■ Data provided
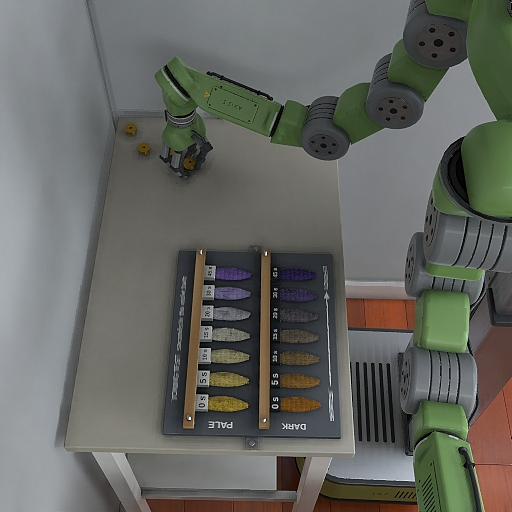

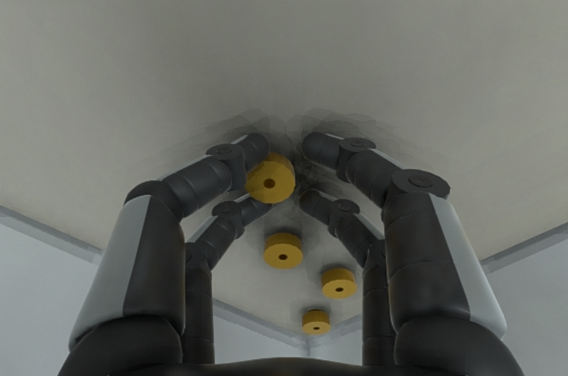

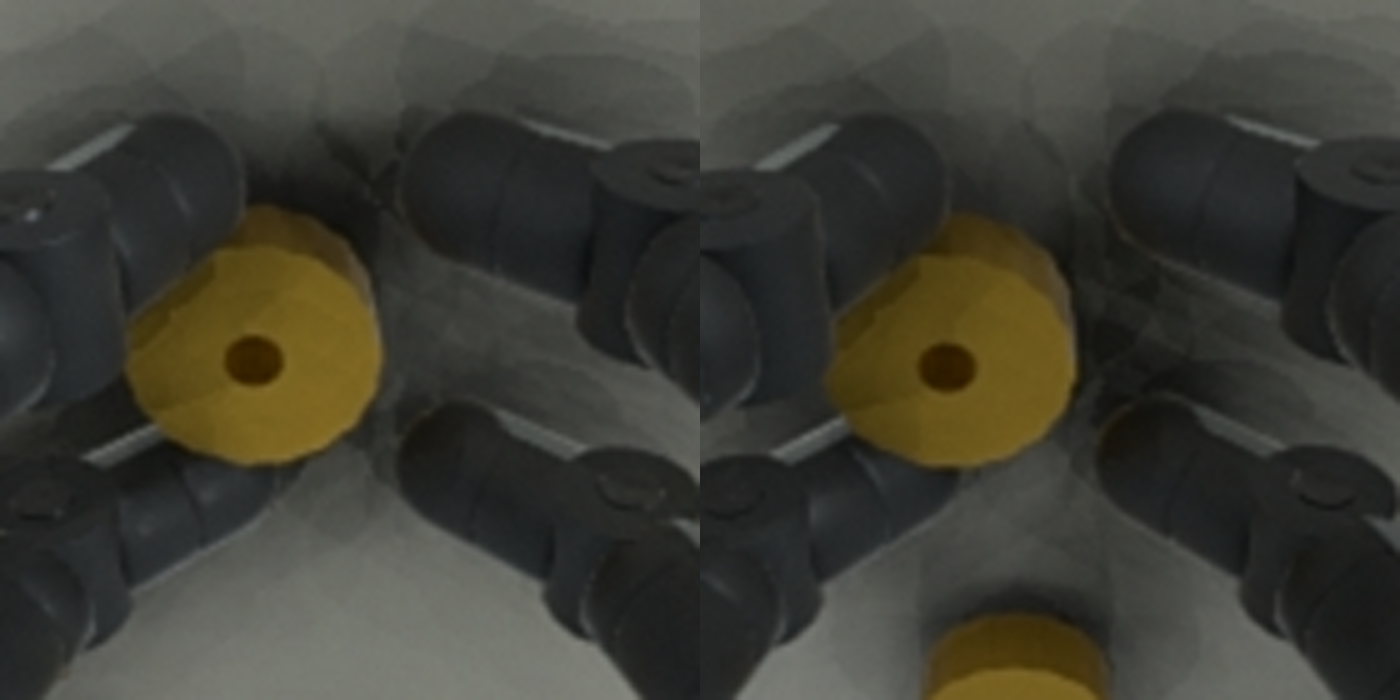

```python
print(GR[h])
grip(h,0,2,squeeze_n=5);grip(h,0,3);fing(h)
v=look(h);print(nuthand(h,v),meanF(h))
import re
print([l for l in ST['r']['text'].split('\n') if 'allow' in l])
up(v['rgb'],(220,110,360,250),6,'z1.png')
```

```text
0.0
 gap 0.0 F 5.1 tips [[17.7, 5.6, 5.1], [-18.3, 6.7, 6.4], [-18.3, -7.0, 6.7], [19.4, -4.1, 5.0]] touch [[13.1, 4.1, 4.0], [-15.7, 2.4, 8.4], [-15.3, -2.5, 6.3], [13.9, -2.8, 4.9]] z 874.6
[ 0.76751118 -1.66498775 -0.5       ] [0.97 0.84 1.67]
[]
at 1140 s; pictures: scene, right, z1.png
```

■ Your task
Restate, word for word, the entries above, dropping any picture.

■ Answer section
```python
print(GR[h])
grip(h,0,2,squeeze_n=5);grip(h,0,3);fing(h)
v=look(h);print(nuthand(h,v),meanF(h))
import re
print([l for l in ST['r']['text'].split('\n') if 'allow' in l])
up(v['rgb'],(220,110,360,250),6,'z1.png')
```

```text
0.0
 gap 0.0 F 5.1 tips [[17.7, 5.6, 5.1], [-18.3, 6.7, 6.4], [-18.3, -7.0, 6.7], [19.4, -4.1, 5.0]] touch [[13.1, 4.1, 4.0], [-15.7, 2.4, 8.4], [-15.3, -2.5, 6.3], [13.9, -2.8, 4.9]] z 874.6
[ 0.76751118 -1.66498775 -0.5       ] [0.97 0.84 1.67]
[]
at 1140 s; pictures: scene, right, z1.png
```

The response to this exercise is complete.